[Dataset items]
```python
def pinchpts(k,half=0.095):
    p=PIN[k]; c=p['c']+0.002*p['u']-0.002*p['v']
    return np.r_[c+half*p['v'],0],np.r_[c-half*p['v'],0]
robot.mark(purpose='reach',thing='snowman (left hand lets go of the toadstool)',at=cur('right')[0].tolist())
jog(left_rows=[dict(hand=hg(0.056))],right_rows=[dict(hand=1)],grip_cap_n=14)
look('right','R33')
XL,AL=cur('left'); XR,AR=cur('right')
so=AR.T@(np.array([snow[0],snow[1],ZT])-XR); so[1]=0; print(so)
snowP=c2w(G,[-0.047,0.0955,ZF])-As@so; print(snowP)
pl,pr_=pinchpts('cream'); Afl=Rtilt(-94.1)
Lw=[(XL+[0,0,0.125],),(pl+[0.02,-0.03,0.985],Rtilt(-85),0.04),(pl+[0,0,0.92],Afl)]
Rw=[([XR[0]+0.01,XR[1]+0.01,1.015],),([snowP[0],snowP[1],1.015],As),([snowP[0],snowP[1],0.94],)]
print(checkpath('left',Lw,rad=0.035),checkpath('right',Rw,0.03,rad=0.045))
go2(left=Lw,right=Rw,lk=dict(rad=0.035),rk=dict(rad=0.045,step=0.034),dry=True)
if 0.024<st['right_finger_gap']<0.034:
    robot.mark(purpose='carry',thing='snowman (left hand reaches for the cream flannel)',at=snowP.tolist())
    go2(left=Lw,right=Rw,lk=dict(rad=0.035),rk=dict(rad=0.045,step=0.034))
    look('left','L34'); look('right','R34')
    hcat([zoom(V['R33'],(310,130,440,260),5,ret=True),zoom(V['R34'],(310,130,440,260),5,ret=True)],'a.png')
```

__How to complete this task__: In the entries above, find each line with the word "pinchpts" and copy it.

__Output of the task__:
def pinchpts(k,half=0.095):
pl,pr_=pinchpts('cream'); Afl=Rtilt(-94.1)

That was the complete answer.